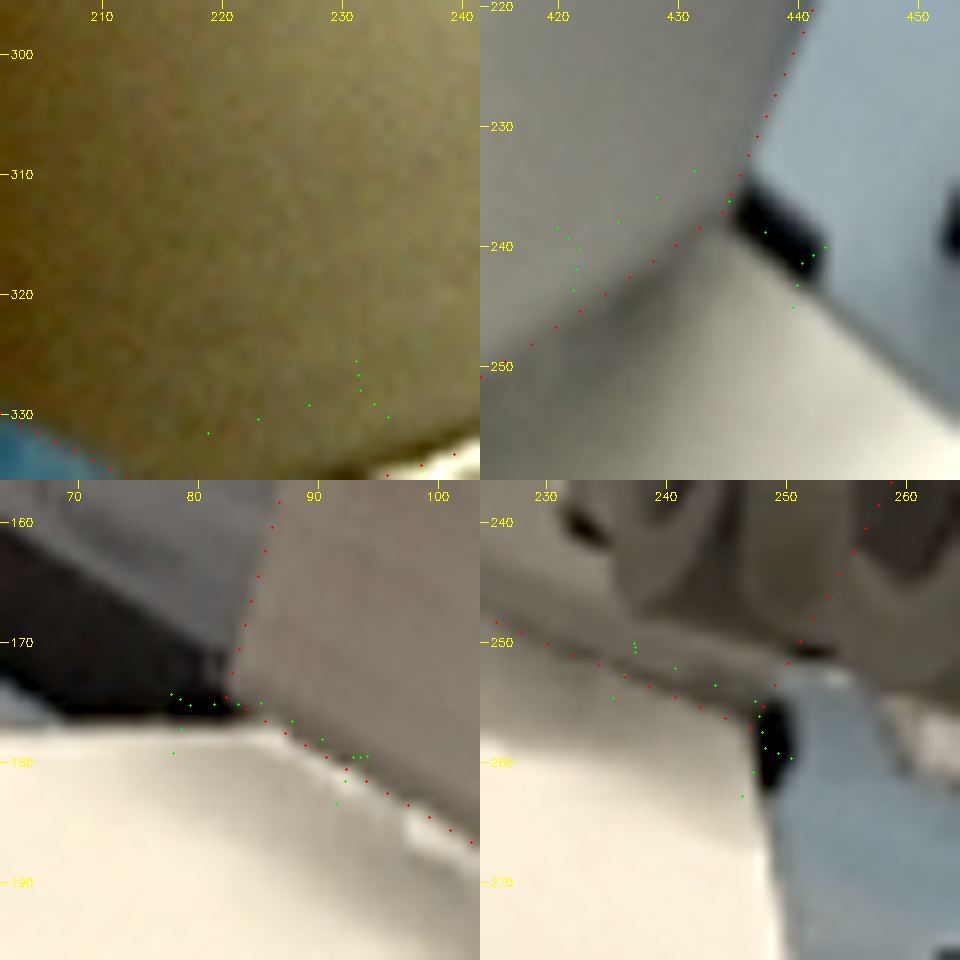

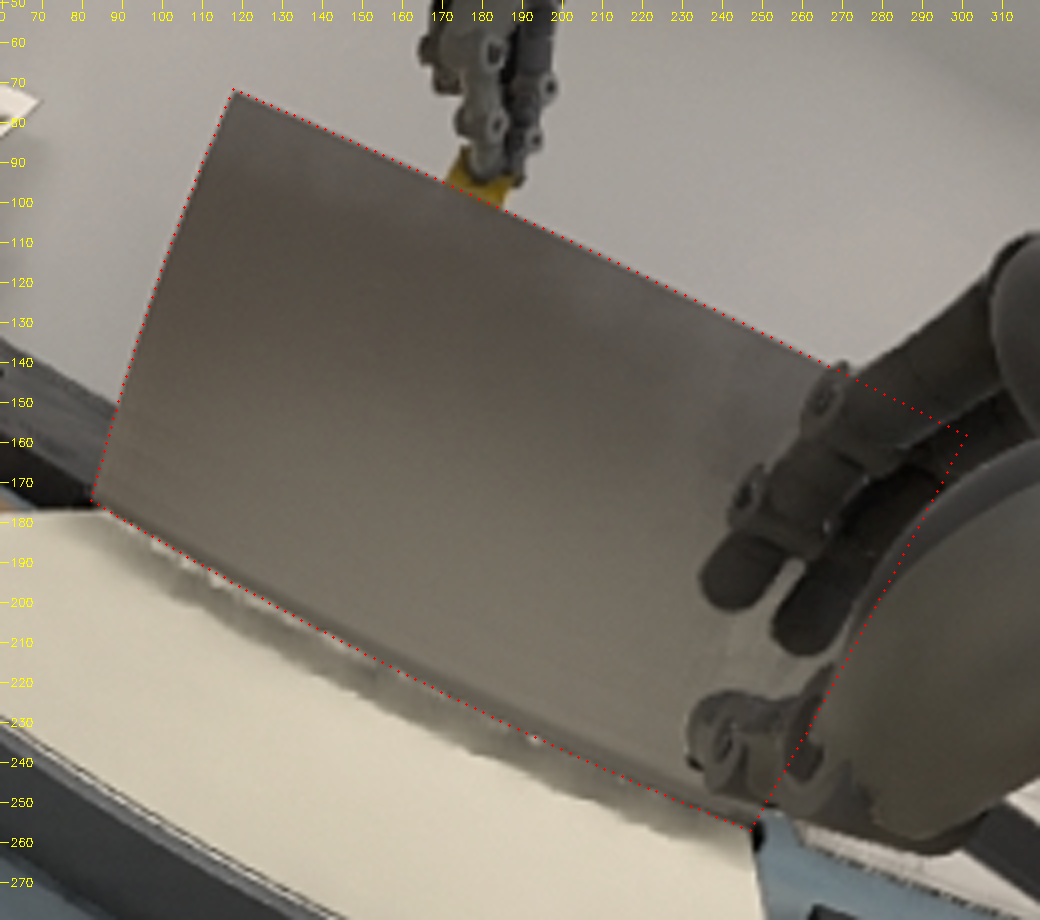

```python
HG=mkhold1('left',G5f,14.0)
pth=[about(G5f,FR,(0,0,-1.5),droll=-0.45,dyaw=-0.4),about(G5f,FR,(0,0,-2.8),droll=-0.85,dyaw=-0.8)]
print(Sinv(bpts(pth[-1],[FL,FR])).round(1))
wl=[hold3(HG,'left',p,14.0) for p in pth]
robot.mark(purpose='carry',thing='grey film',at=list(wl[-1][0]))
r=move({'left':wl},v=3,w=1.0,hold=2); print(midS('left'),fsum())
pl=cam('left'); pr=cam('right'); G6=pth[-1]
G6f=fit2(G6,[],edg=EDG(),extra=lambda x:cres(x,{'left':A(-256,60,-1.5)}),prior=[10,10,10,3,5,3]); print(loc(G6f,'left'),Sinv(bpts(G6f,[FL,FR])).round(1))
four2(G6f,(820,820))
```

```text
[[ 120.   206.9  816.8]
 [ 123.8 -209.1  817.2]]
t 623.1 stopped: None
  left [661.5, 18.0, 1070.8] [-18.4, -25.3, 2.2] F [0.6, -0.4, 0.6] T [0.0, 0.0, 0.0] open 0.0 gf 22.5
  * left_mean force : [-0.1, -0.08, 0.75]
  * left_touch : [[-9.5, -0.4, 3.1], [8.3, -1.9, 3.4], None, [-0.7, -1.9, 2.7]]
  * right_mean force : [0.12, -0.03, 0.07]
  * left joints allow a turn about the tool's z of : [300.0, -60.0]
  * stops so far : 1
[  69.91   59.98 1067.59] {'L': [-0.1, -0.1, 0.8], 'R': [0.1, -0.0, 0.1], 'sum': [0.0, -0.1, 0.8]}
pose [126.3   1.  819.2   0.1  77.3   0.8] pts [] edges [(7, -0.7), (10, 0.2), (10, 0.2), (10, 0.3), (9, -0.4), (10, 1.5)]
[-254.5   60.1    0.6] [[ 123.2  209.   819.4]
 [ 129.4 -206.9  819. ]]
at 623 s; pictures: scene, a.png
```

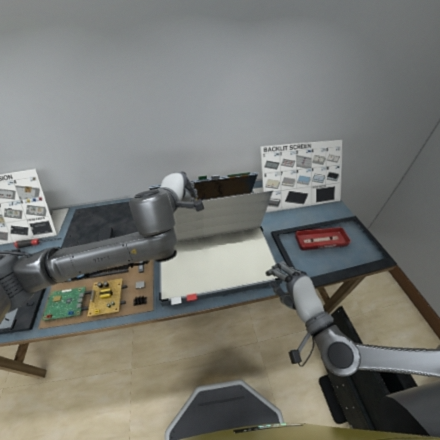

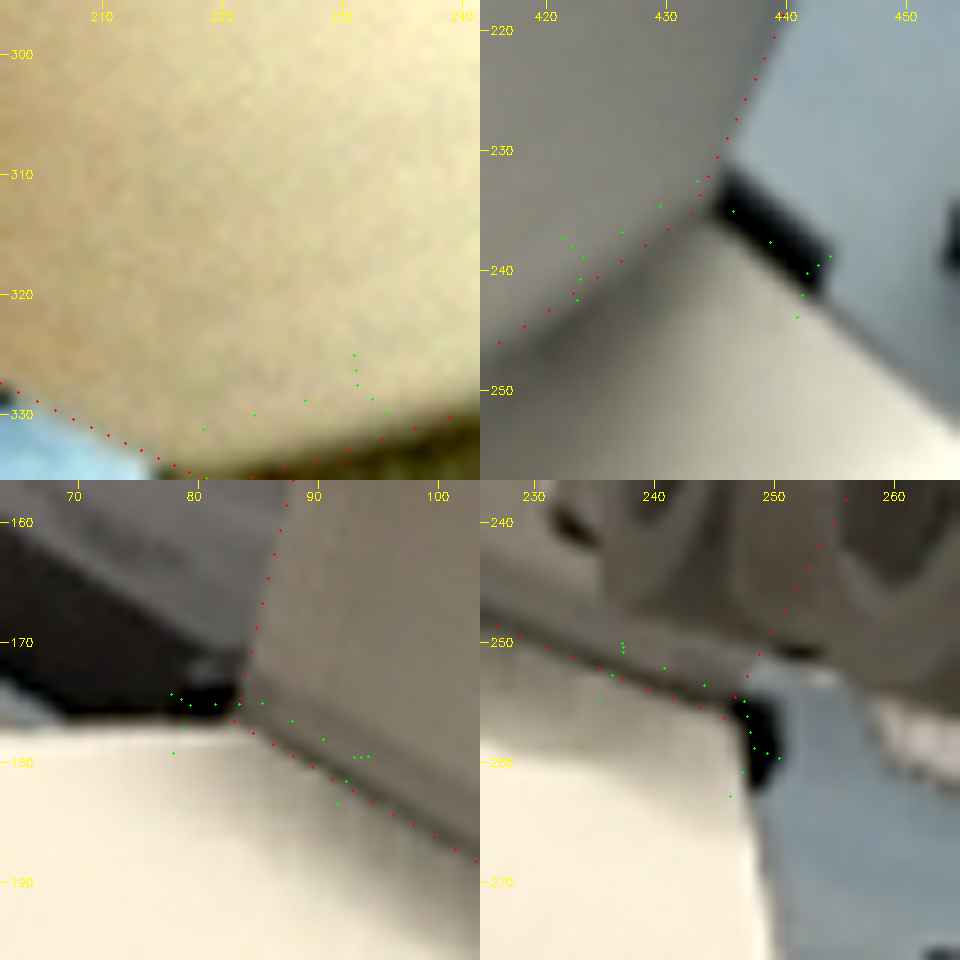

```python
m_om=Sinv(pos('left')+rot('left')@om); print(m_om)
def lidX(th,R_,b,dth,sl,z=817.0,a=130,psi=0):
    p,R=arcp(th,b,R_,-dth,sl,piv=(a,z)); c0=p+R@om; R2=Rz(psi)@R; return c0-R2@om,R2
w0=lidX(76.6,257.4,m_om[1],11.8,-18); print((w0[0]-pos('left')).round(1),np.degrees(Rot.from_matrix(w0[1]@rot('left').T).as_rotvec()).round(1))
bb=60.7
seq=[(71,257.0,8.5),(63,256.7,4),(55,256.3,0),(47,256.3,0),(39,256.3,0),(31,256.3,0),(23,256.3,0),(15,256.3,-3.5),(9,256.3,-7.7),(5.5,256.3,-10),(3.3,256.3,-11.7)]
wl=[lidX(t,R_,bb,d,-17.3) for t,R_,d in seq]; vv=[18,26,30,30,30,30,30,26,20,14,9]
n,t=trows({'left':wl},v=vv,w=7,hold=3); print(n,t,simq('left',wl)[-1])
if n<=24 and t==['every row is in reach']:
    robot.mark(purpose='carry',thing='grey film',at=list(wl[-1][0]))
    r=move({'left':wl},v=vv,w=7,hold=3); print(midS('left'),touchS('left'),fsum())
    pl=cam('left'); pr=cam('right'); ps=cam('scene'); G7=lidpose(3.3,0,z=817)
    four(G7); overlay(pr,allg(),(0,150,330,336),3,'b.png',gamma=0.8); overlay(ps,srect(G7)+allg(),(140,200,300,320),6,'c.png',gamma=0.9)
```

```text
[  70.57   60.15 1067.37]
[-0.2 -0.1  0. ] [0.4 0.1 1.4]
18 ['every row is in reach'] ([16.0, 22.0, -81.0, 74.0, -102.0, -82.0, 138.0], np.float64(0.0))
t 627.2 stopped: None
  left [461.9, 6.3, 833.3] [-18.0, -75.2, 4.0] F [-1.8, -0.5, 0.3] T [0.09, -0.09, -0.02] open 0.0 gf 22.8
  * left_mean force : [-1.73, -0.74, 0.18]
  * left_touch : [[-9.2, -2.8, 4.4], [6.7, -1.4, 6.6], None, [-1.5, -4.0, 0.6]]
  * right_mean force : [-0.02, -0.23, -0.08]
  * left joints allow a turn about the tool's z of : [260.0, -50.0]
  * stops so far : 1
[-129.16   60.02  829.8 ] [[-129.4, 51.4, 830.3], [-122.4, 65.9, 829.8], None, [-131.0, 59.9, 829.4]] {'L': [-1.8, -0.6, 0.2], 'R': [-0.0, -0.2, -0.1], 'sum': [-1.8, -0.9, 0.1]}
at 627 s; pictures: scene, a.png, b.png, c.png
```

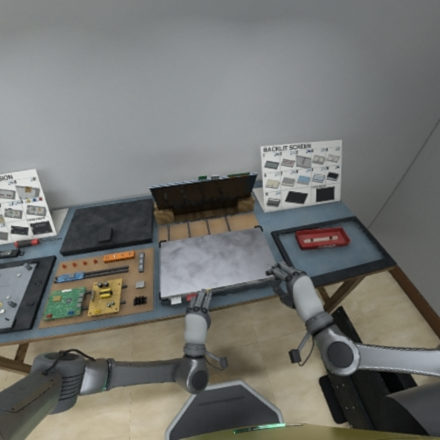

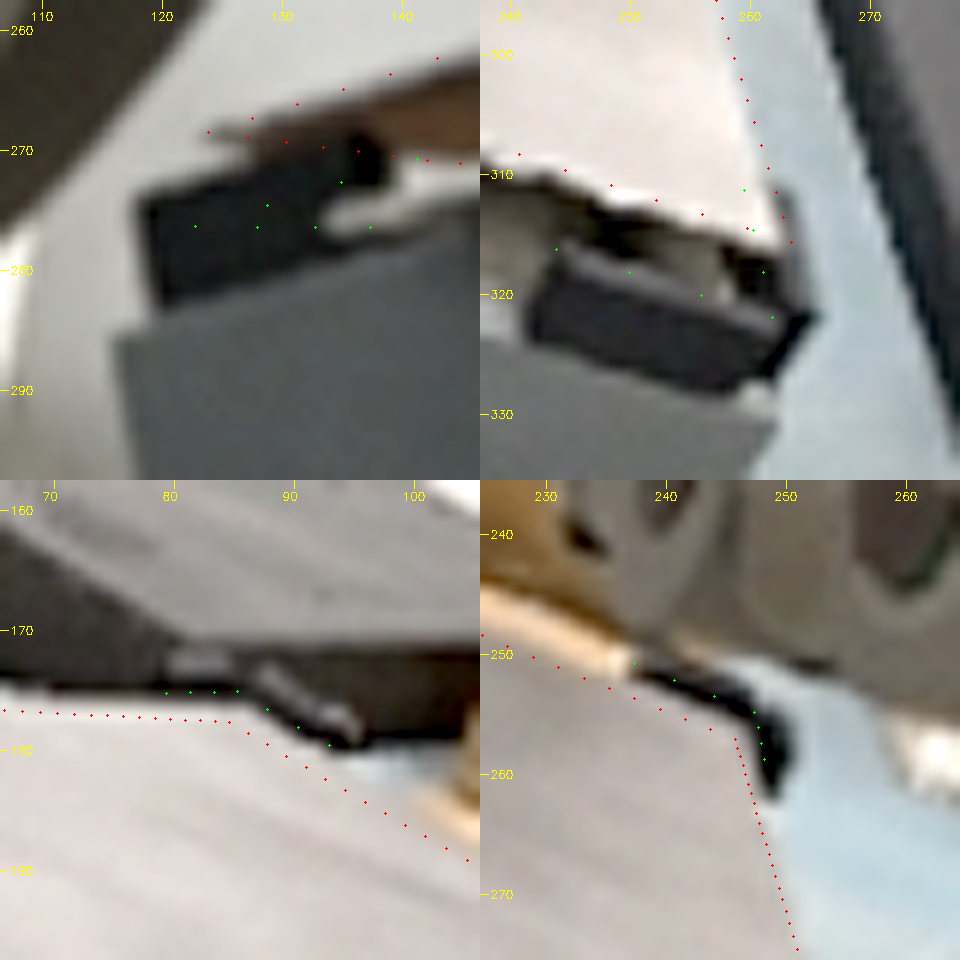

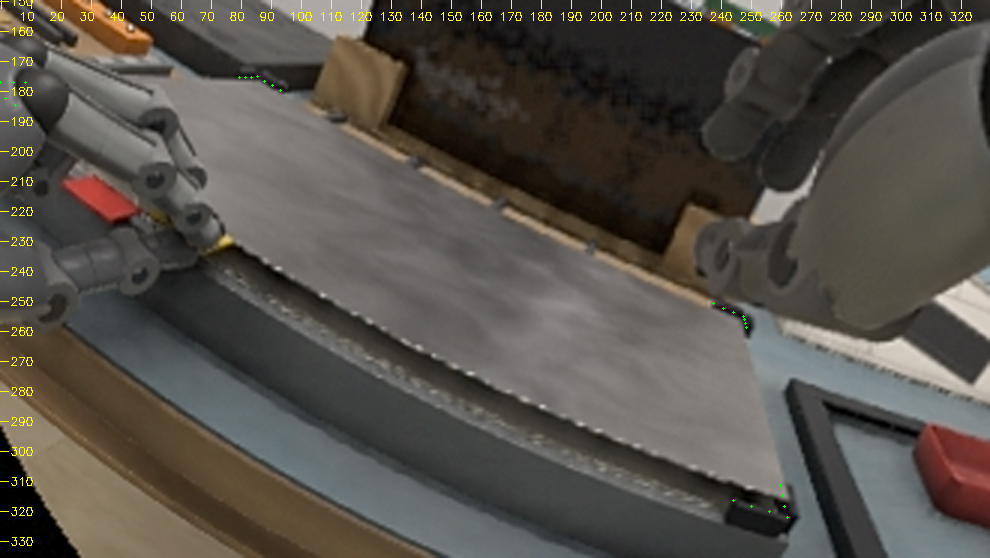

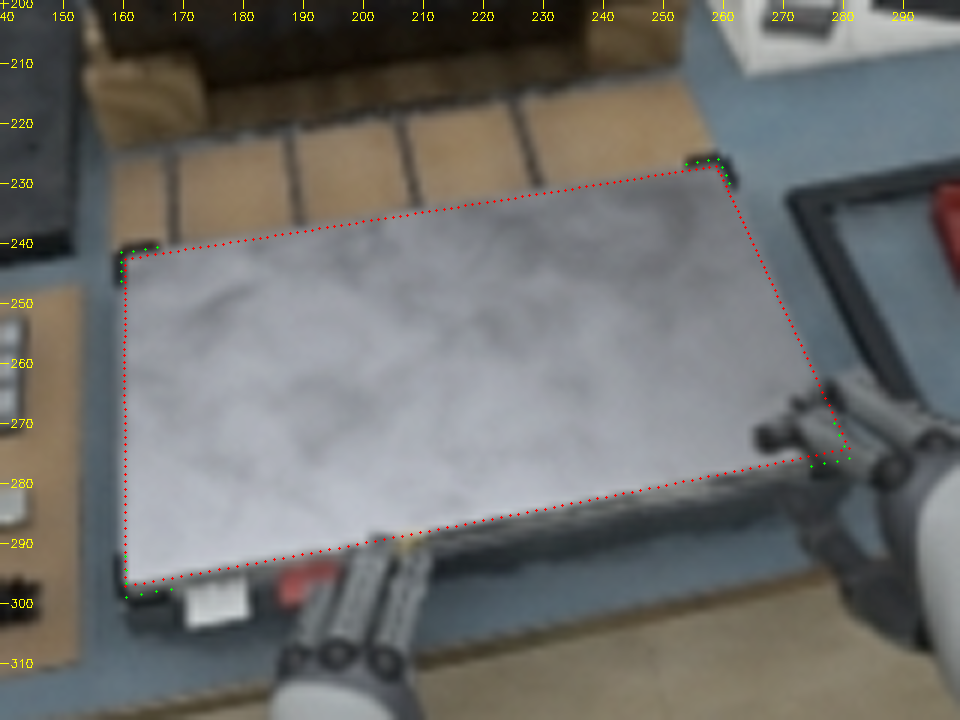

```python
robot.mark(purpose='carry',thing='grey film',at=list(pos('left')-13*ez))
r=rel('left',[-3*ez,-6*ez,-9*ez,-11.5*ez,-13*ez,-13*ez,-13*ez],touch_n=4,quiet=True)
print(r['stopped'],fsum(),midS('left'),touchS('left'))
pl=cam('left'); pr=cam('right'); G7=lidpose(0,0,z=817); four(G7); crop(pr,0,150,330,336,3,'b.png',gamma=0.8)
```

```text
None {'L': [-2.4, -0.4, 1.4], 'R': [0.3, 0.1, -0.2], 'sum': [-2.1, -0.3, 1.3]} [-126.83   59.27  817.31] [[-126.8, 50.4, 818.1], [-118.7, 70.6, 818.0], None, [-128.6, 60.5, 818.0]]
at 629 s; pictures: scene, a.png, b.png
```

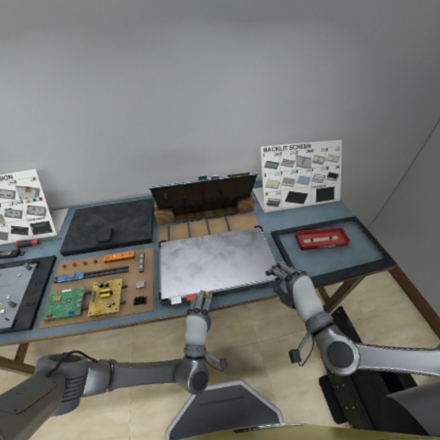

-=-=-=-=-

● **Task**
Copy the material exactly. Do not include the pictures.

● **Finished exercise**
```python
HG=mkhold1('left',G5f,14.0)
pth=[about(G5f,FR,(0,0,-1.5),droll=-0.45,dyaw=-0.4),about(G5f,FR,(0,0,-2.8),droll=-0.85,dyaw=-0.8)]
print(Sinv(bpts(pth[-1],[FL,FR])).round(1))
wl=[hold3(HG,'left',p,14.0) for p in pth]
robot.mark(purpose='carry',thing='grey film',at=list(wl[-1][0]))
r=move({'left':wl},v=3,w=1.0,hold=2); print(midS('left'),fsum())
pl=cam('left'); pr=cam('right'); G6=pth[-1]
G6f=fit2(G6,[],edg=EDG(),extra=lambda x:cres(x,{'left':A(-256,60,-1.5)}),prior=[10,10,10,3,5,3]); print(loc(G6f,'left'),Sinv(bpts(G6f,[FL,FR])).round(1))
four2(G6f,(820,820))
```

```text
[[ 120.   206.9  816.8]
 [ 123.8 -209.1  817.2]]
t 623.1 stopped: None
  left [661.5, 18.0, 1070.8] [-18.4, -25.3, 2.2] F [0.6, -0.4, 0.6] T [0.0, 0.0, 0.0] open 0.0 gf 22.5
  * left_mean force : [-0.1, -0.08, 0.75]
  * left_touch : [[-9.5, -0.4, 3.1], [8.3, -1.9, 3.4], None, [-0.7, -1.9, 2.7]]
  * right_mean force : [0.12, -0.03, 0.07]
  * left joints allow a turn about the tool's z of : [300.0, -60.0]
  * stops so far : 1
[  69.91   59.98 1067.59] {'L': [-0.1, -0.1, 0.8], 'R': [0.1, -0.0, 0.1], 'sum': [0.0, -0.1, 0.8]}
pose [126.3   1.  819.2   0.1  77.3   0.8] pts [] edges [(7, -0.7), (10, 0.2), (10, 0.2), (10, 0.3), (9, -0.4), (10, 1.5)]
[-254.5   60.1    0.6] [[ 123.2  209.   819.4]
 [ 129.4 -206.9  819. ]]
at 623 s; pictures: scene, a.png
```



```python
m_om=Sinv(pos('left')+rot('left')@om); print(m_om)
def lidX(th,R_,b,dth,sl,z=817.0,a=130,psi=0):
    p,R=arcp(th,b,R_,-dth,sl,piv=(a,z)); c0=p+R@om; R2=Rz(psi)@R; return c0-R2@om,R2
w0=lidX(76.6,257.4,m_om[1],11.8,-18); print((w0[0]-pos('left')).round(1),np.degrees(Rot.from_matrix(w0[1]@rot('left').T).as_rotvec()).round(1))
bb=60.7
seq=[(71,257.0,8.5),(63,256.7,4),(55,256.3,0),(47,256.3,0),(39,256.3,0),(31,256.3,0),(23,256.3,0),(15,256.3,-3.5),(9,256.3,-7.7),(5.5,256.3,-10),(3.3,256.3,-11.7)]
wl=[lidX(t,R_,bb,d,-17.3) for t,R_,d in seq]; vv=[18,26,30,30,30,30,30,26,20,14,9]
n,t=trows({'left':wl},v=vv,w=7,hold=3); print(n,t,simq('left',wl)[-1])
if n<=24 and t==['every row is in reach']:
    robot.mark(purpose='carry',thing='grey film',at=list(wl[-1][0]))
    r=move({'left':wl},v=vv,w=7,hold=3); print(midS('left'),touchS('left'),fsum())
    pl=cam('left'); pr=cam('right'); ps=cam('scene'); G7=lidpose(3.3,0,z=817)
    four(G7); overlay(pr,allg(),(0,150,330,336),3,'b.png',gamma=0.8); overlay(ps,srect(G7)+allg(),(140,200,300,320),6,'c.png',gamma=0.9)
```

```text
[  70.57   60.15 1067.37]
[-0.2 -0.1  0. ] [0.4 0.1 1.4]
18 ['every row is in reach'] ([16.0, 22.0, -81.0, 74.0, -102.0, -82.0, 138.0], np.float64(0.0))
t 627.2 stopped: None
  left [461.9, 6.3, 833.3] [-18.0, -75.2, 4.0] F [-1.8, -0.5, 0.3] T [0.09, -0.09, -0.02] open 0.0 gf 22.8
  * left_mean force : [-1.73, -0.74, 0.18]
  * left_touch : [[-9.2, -2.8, 4.4], [6.7, -1.4, 6.6], None, [-1.5, -4.0, 0.6]]
  * right_mean force : [-0.02, -0.23, -0.08]
  * left joints allow a turn about the tool's z of : [260.0, -50.0]
  * stops so far : 1
[-129.16   60.02  829.8 ] [[-129.4, 51.4, 830.3], [-122.4, 65.9, 829.8], None, [-131.0, 59.9, 829.4]] {'L': [-1.8, -0.6, 0.2], 'R': [-0.0, -0.2, -0.1], 'sum': [-1.8, -0.9, 0.1]}
at 627 s; pictures: scene, a.png, b.png, c.png
```





```python
robot.mark(purpose='carry',thing='grey film',at=list(pos('left')-13*ez))
r=rel('left',[-3*ez,-6*ez,-9*ez,-11.5*ez,-13*ez,-13*ez,-13*ez],touch_n=4,quiet=True)
print(r['stopped'],fsum(),midS('left'),touchS('left'))
pl=cam('left'); pr=cam('right'); G7=lidpose(0,0,z=817); four(G7); crop(pr,0,150,330,336,3,'b.png',gamma=0.8)
```

```text
None {'L': [-2.4, -0.4, 1.4], 'R': [0.3, 0.1, -0.2], 'sum': [-2.1, -0.3, 1.3]} [-126.83   59.27  817.31] [[-126.8, 50.4, 818.1], [-118.7, 70.6, 818.0], None, [-128.6, 60.5, 818.0]]
at 629 s; pictures: scene, a.png, b.png
```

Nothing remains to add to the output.